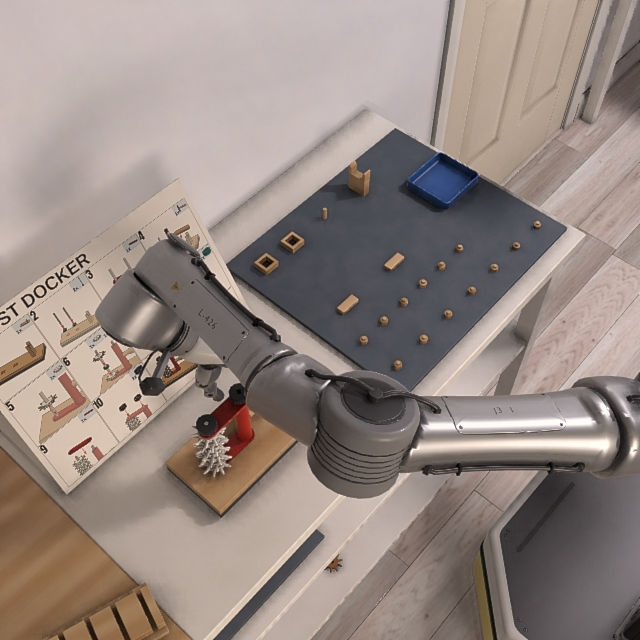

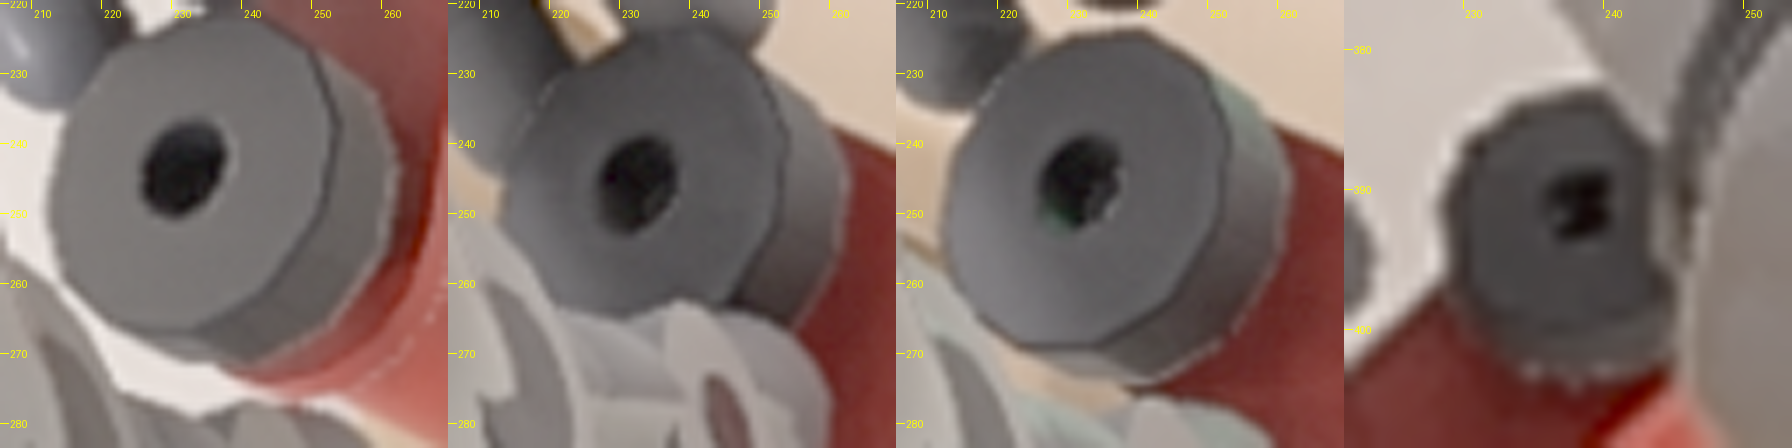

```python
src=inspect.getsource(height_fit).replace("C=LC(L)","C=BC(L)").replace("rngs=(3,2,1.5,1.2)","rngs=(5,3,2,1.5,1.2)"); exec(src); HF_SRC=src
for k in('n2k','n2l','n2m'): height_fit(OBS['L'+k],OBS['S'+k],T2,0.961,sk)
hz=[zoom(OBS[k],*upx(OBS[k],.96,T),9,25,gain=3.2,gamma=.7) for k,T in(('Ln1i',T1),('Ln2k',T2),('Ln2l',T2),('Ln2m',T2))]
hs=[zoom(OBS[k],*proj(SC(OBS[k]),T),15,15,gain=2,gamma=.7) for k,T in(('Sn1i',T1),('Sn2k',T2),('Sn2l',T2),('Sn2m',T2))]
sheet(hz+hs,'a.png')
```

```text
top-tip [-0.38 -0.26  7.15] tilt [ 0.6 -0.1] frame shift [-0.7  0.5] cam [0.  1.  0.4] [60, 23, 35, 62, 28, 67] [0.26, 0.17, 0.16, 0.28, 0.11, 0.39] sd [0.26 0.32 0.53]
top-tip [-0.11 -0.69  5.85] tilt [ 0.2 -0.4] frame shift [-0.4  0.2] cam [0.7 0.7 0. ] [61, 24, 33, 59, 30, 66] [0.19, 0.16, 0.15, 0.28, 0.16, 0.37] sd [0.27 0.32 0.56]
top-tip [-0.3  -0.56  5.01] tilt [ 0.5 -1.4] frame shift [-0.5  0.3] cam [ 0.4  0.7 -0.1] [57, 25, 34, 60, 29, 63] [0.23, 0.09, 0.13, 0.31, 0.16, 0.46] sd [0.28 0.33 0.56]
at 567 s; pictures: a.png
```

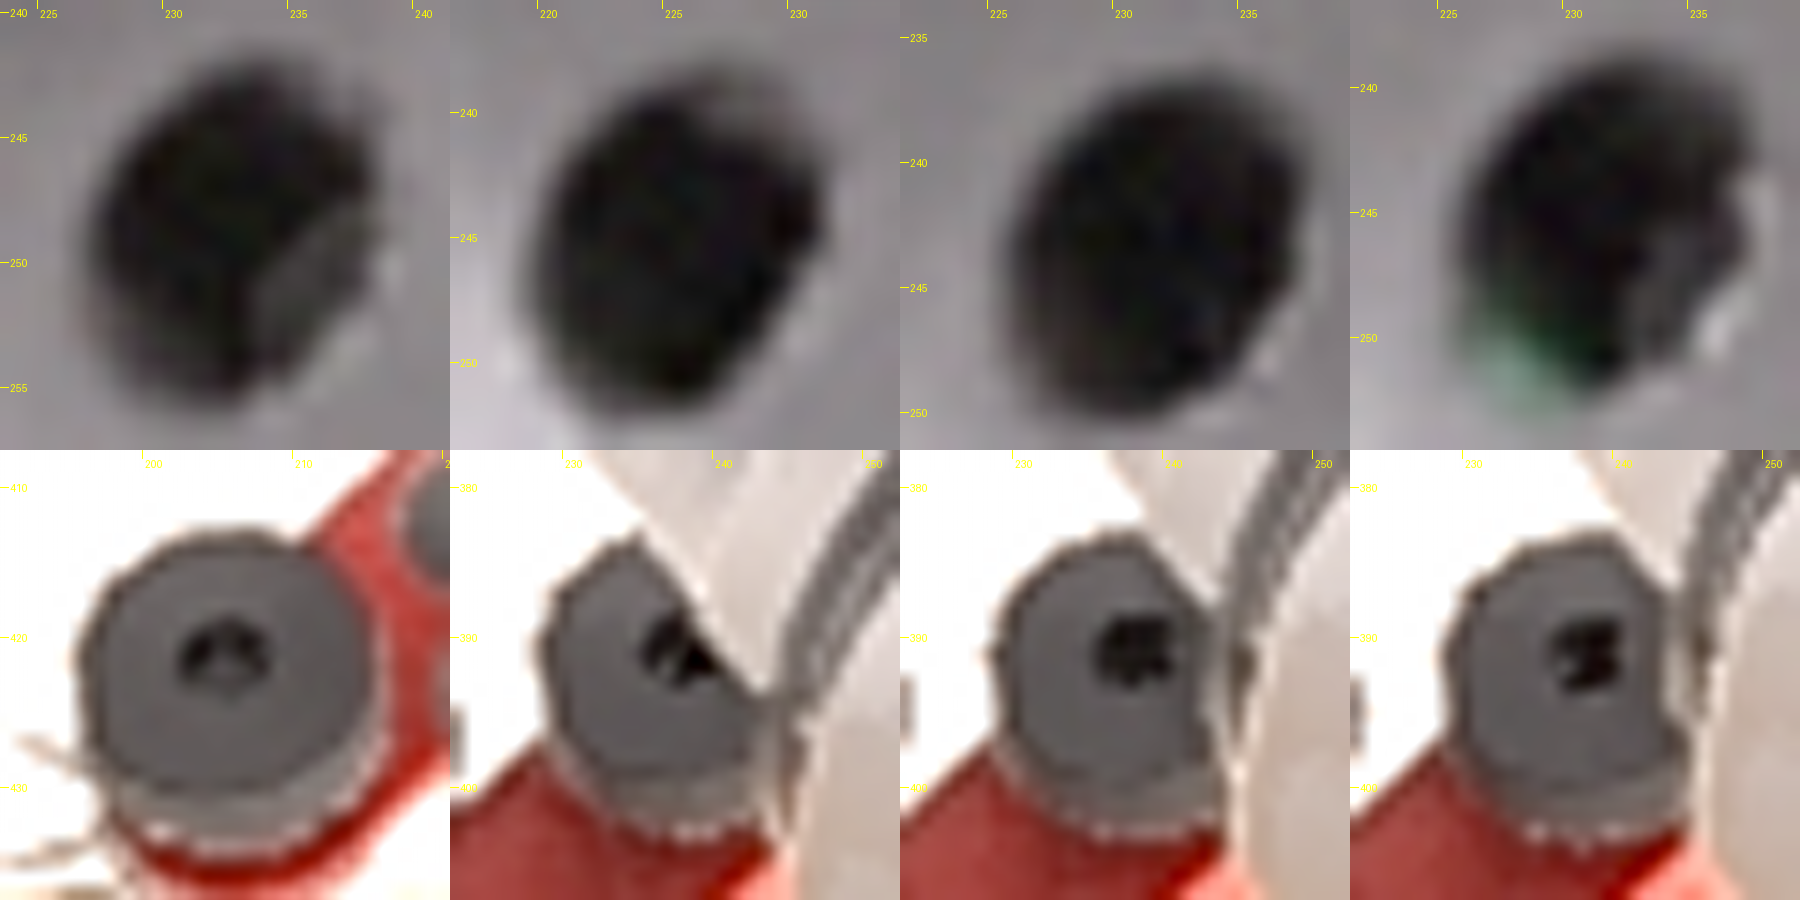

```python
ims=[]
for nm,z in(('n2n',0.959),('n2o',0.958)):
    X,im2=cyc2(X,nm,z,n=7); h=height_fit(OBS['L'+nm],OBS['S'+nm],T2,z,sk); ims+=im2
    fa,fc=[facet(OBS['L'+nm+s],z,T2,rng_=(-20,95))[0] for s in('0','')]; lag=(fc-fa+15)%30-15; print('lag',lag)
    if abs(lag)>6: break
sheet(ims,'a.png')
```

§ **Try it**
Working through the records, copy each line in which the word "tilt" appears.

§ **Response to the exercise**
top-tip [-0.38 -0.26  7.15] tilt [ 0.6 -0.1] frame shift [-0.7  0.5] cam [0.  1.  0.4] [60, 23, 35, 62, 28, 67] [0.26, 0.17, 0.16, 0.28, 0.11, 0.39] sd [0.26 0.32 0.53]
top-tip [-0.11 -0.69  5.85] tilt [ 0.2 -0.4] frame shift [-0.4  0.2] cam [0.7 0.7 0. ] [61, 24, 33, 59, 30, 66] [0.19, 0.16, 0.15, 0.28, 0.16, 0.37] sd [0.27 0.32 0.56]
top-tip [-0.3  -0.56  5.01] tilt [ 0.5 -1.4] frame shift [-0.5  0.3] cam [ 0.4  0.7 -0.1] [57, 25, 34, 60, 29, 63] [0.23, 0.09, 0.13, 0.31, 0.16, 0.46] sd [0.28 0.33 0.56]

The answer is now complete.